A quick visualization of the start of these length variations of the same sequence:

library(DECIPHER)
aln123 <- AlignSeqs(DNAStringSet(sq[1:3]))
aln123
Screen Shot 2021-06-14 at 12 38 32 PM

That pattern is repeated for basically all the abundant ASVs at least. This suggests that spurious length variation is either being introduced somewhere along the line. This looks to me like your library might have been prepared using "heterogeneity spacers", which intentionally introduce length variation into amplicon data. Alternatively, there might be different length barcodes for different samples.
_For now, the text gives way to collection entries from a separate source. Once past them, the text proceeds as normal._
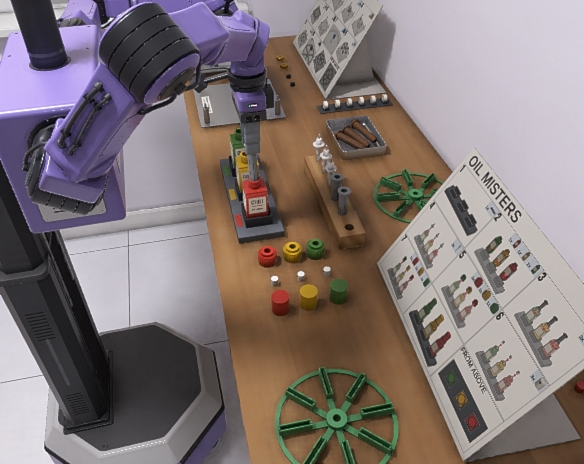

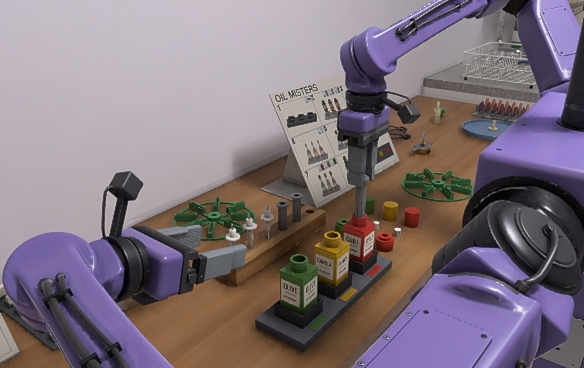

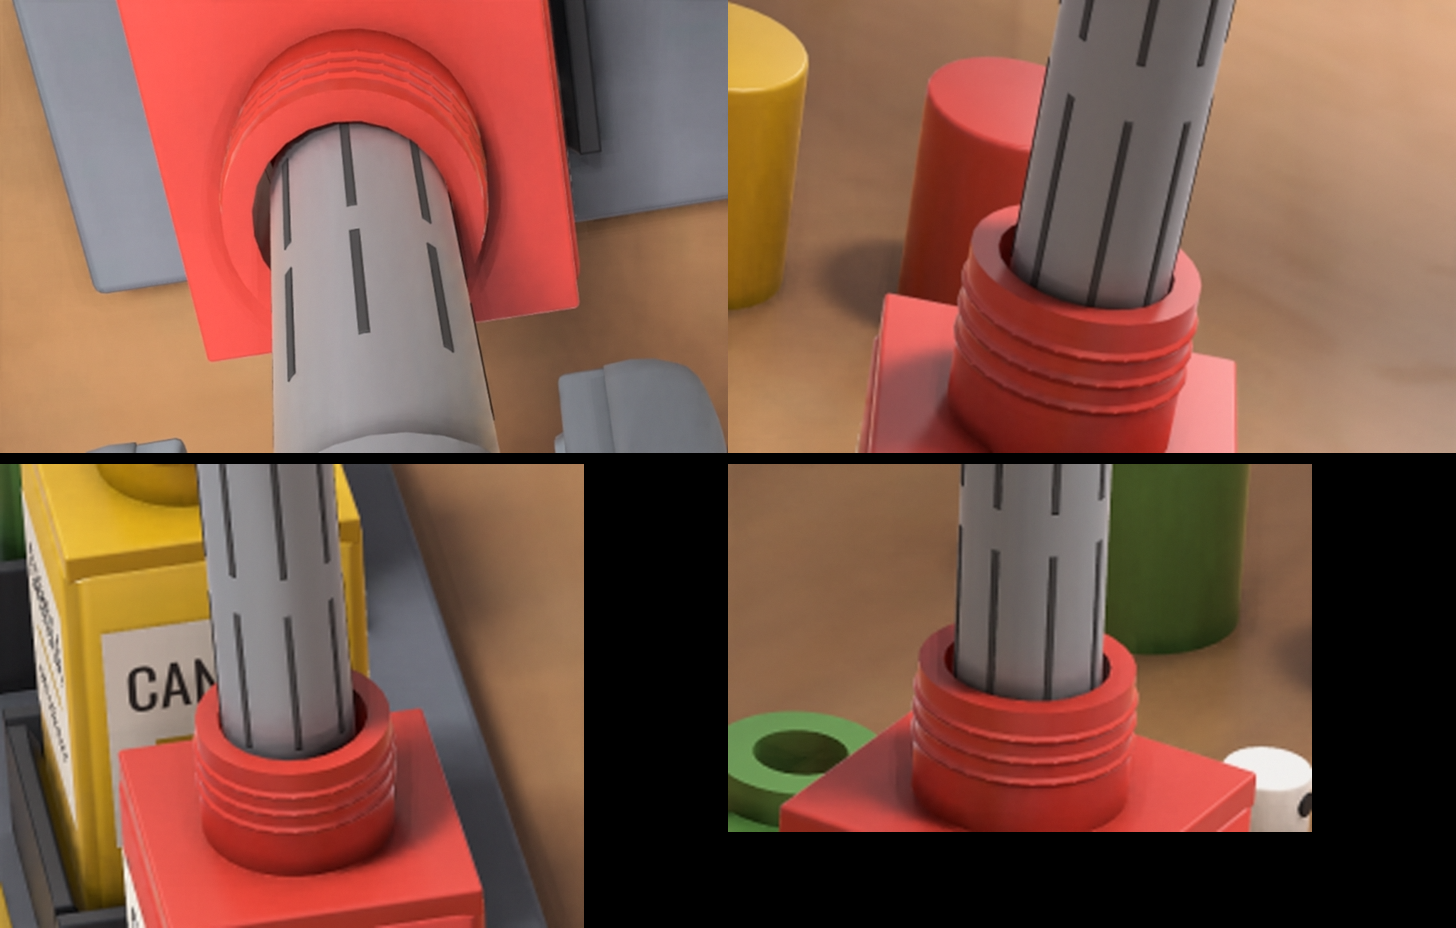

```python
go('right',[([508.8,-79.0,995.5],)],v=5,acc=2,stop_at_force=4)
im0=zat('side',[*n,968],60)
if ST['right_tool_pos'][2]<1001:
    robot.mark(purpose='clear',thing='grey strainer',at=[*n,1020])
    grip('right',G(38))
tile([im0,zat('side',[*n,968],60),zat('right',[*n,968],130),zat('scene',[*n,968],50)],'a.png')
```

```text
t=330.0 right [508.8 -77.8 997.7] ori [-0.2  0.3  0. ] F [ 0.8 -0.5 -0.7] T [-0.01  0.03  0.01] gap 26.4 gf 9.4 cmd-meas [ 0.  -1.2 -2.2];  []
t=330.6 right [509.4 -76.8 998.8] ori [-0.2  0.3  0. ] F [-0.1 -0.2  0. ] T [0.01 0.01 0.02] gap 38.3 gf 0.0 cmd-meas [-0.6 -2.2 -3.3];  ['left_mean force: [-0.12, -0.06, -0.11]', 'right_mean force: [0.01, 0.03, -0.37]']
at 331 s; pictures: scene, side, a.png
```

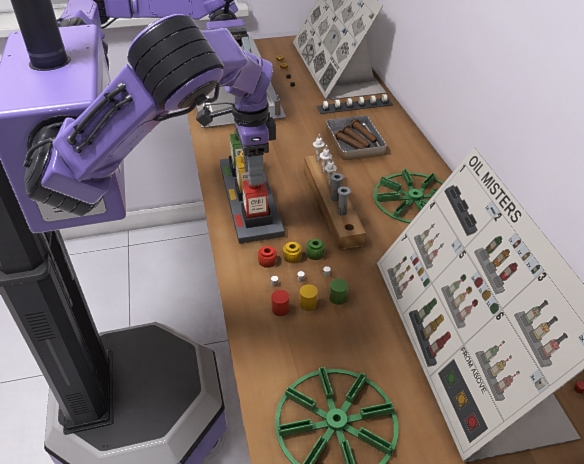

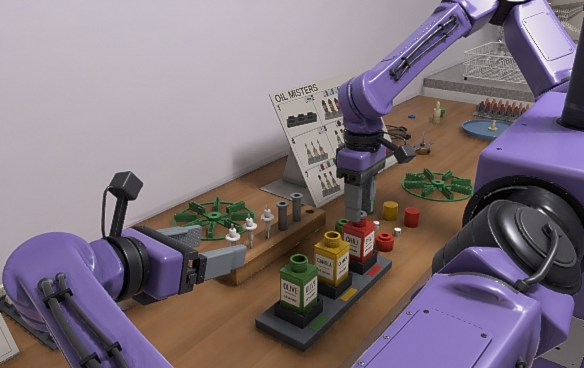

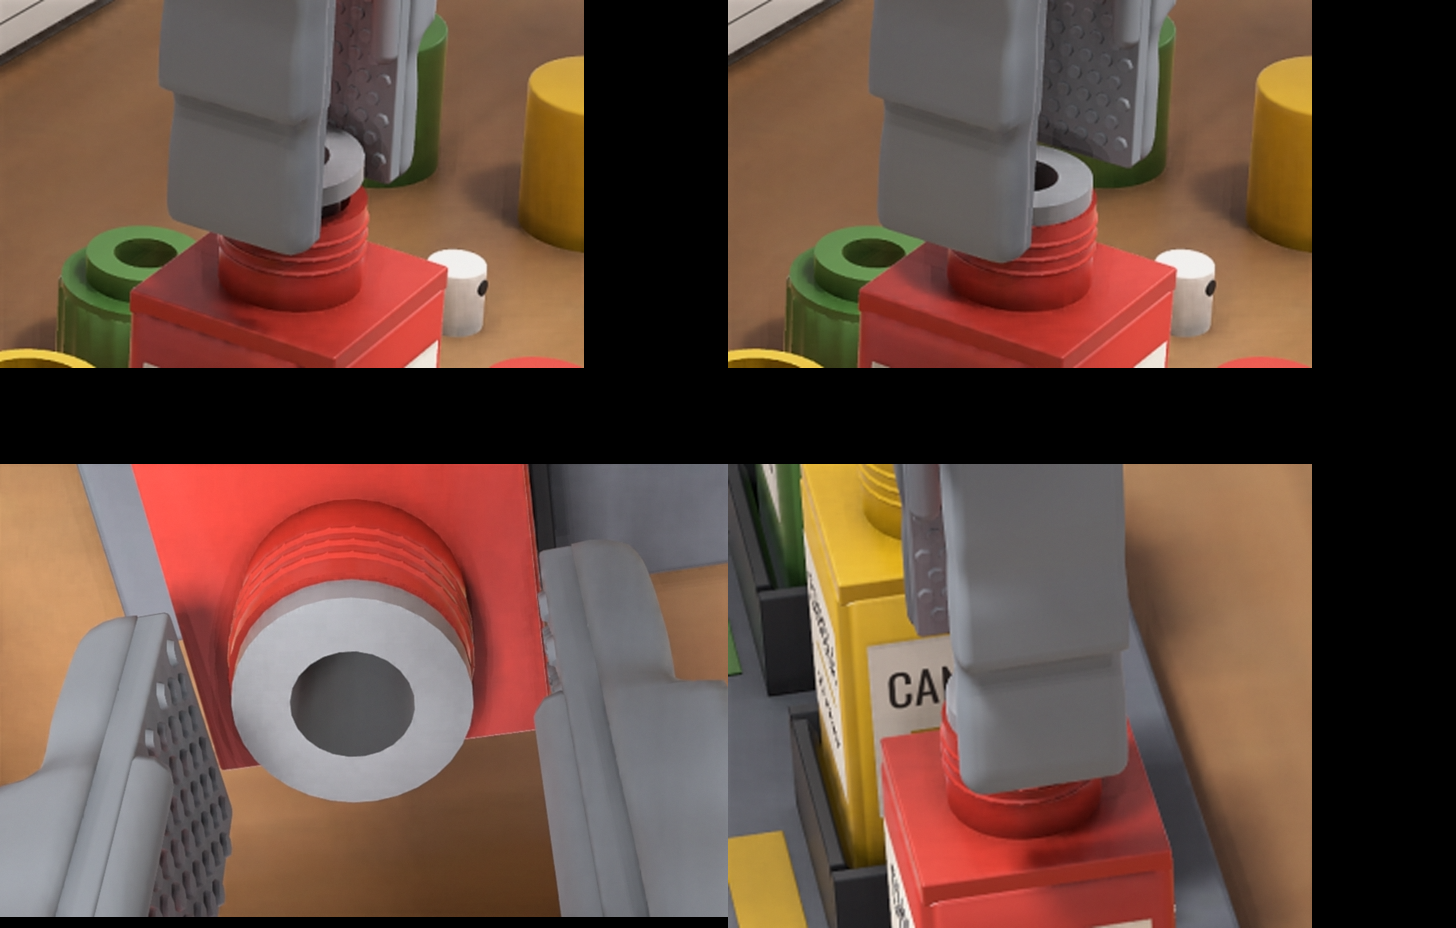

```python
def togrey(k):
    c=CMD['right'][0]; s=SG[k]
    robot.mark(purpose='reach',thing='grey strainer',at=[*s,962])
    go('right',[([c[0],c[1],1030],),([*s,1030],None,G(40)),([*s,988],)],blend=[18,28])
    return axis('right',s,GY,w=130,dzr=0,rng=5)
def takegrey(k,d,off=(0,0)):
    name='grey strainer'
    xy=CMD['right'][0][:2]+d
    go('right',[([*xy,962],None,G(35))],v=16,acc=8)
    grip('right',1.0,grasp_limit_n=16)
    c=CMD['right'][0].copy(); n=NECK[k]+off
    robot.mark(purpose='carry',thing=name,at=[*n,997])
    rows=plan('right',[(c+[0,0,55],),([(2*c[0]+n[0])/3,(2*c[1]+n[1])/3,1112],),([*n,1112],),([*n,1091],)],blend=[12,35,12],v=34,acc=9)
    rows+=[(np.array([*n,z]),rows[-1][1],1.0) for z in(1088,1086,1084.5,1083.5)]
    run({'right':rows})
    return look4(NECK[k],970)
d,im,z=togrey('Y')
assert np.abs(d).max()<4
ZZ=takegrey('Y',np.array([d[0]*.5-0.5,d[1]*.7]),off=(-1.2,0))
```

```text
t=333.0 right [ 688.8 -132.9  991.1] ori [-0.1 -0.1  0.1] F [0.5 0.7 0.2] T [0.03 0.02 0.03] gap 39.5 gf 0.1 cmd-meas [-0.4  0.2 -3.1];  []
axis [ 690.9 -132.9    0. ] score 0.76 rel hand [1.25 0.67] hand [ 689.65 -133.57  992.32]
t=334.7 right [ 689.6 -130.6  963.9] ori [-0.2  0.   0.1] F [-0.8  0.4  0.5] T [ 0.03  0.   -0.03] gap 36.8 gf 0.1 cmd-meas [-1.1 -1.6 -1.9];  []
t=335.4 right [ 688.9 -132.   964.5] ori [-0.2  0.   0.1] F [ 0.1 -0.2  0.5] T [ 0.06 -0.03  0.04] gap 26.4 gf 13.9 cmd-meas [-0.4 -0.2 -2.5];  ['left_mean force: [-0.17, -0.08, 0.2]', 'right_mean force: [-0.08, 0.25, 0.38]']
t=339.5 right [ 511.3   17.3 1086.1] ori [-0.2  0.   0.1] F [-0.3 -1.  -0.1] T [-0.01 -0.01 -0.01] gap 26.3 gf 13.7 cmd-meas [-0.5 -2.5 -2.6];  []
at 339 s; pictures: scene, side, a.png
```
Either way, this spurious length variation is what is causing the non-overlaps in the sequence table you observed.

xunwenchen commented 3 years ago

Hi, thank you for the investigation. I am still trying to digest it.....meanwhile, I wonder if any suggestion? Thanks

benjjneb commented 3 years ago

You can use the collapseNoMismatch function to "collapse" the length variants into a single ASV. That will mostly fix this problem, but I'll admit the function is not very well optimized and so may take a while to run on your full sequence table.

The ideal solution is to figure out exactly what's going on with the library preparation (my guess) that is causing this length variation, and fix it upstream. That will help with the detection of rare variants that may be missed if a small number of reads gets split into these different length unique sequences during the dada denoising step. But collapseNoMismatch may well be good enough.